Serving Car Crash Victims and Their Families Throughout Montana

Most Vehicle Crashes are not “Accidents”

The word “accident” usually means an event that could not have been prevented. That is why the Montana Highway Patrol calls motor vehicle collisions “crashes”— the vast majority of crashes are preventable when drivers follow the safety rules. We believe car and truck crashes are a safety epidemic can be lessened when unsafe drivers know there will be serious consequences for breaking the rules.

Safe drivers understand there is a binding safety contract that protects drivers. If we follow safety rules and other drivers follow safety rules, we will all be safe. Distracted, drowsy, and drunk drivers choose to violate safety rules and threaten public safety. The Montana Department of Transportation’s 2016 crash statistics show the consequences of safety rule violations:

  • Impaired driving: 3834 crashes, 128 fatalities, 297 serious injuries (9% of all crashes)
  • Speeding: 5659 crashes, 47 fatalities, 146 serious injuries (13% of all crashes)
  • Careless Driving: 16515 crashes, 76 fatalities, 331 serious injuries (38% of all crashes)
  • Young Drivers (Age 14-20): 10903 crashes, 18 fatalities, 159 serious injuries (25% of all crashes)
  • Elderly Drivers (Age 65 and older): 8617 crashes, 34 fatalities, 156 serious injuries (20% of all crashes)

Here are some of our recent articles on car accident law and insurance matters:

Contact Doubek, Pyfer & Storrar, PLLP today to schedule a free consultation and discuss the details of your matter.

Insurance (generally)

In Montana, insurance companies are required to act treat injured people fairly. The scenario of an injured person against an insurance company is truly a David versus Goliath situation. This is true when the injured person is dealing with the insurance company for the negligent driver or when the insurance company is the injured person’s own insurance company.

Insurance Company of the Unsafe Driver

The vast majority of negligence claims involve the insurance company of the unsafe driver. Insurance companies are not in the give-away business. They work hard to avoid paying full and fair. Insurance companies are master negotiators and use fear to strengthen their position. They have claims-handling procedures that are designed to minimize the amount of compensation. The best way to make sure fair treatment by an insurance companies is a credible threat that the injured person will take their case to jury trial. The right jury to a jury trial is “inviolate” according to Montana’s Constitution. While the vast majority of civil lawsuits settle before jury trial, we creates that “credible threat” in the mind of the insurance company, which in turn motivates the insurance company to pay full and fair compensation.
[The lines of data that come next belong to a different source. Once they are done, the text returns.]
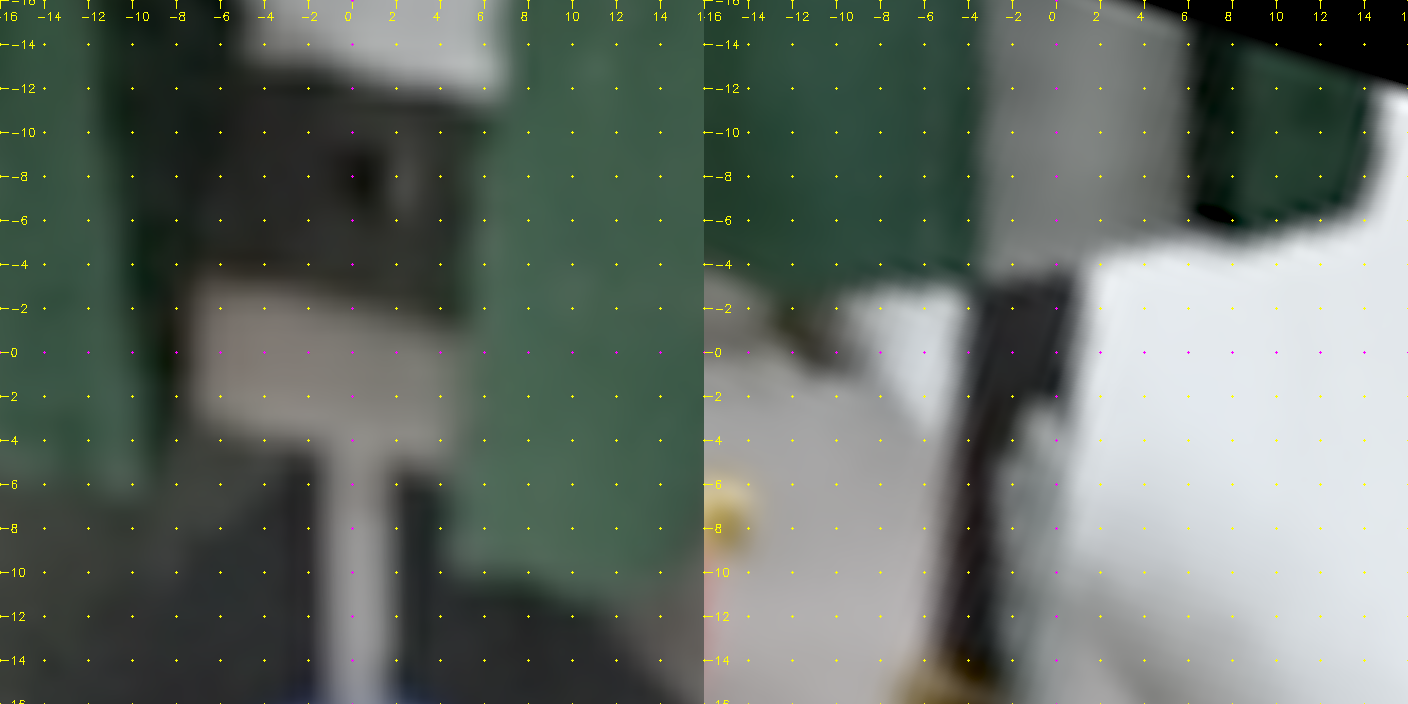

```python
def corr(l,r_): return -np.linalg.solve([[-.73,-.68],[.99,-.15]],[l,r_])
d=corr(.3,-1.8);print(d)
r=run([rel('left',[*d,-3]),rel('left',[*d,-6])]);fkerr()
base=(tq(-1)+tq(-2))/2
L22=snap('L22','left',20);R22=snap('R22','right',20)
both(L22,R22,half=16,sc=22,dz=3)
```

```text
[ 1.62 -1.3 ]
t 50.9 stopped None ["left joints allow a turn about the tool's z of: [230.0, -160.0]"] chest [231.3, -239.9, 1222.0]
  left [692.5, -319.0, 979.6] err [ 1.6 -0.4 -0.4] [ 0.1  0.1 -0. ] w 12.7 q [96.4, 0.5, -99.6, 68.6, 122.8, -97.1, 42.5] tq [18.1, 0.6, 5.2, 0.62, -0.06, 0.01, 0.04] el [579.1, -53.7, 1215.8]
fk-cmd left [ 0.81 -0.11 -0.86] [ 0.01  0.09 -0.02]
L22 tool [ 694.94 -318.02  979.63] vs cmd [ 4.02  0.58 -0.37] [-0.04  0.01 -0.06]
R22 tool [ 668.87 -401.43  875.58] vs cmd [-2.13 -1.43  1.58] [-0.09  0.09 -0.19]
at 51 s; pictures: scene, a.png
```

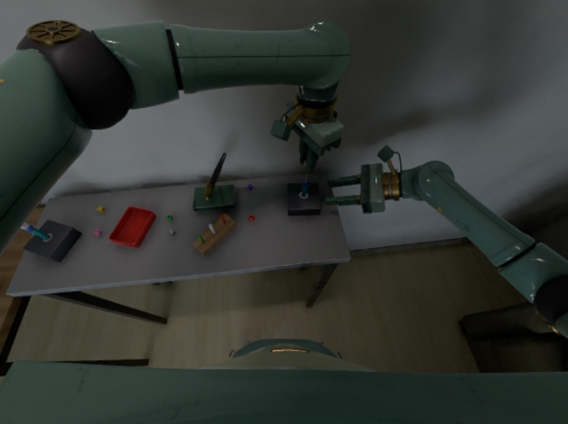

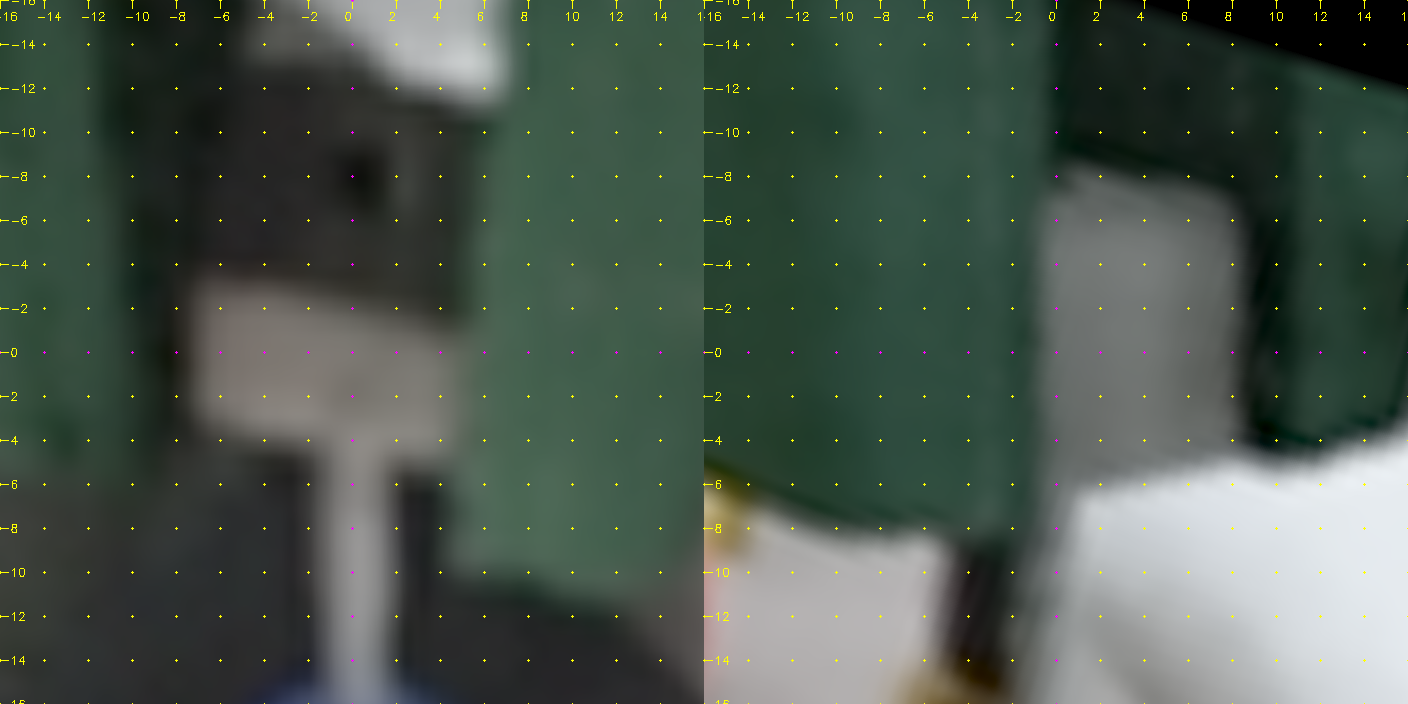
Insurance Company of the Injured Person

When we purchase insurance, we expect our own insurance company will treat us fairly. After all, we uphold our end of the bargain by paying our premiums. If we are injured due to negligence and the unsafe driver’s insurance is not enough, we have a right to make a claim against our own insurance company. When the injured person makes such a claim, the insurance company often forgets its promise to treat its customer’s fairly. Instead, they treat the customer as a liar just out for the money. They use fear to minimize the value of customer claims. We hold insurance companies accountable to their promise to treat their customers fairly by enforcing basic claim-handling rules under the law.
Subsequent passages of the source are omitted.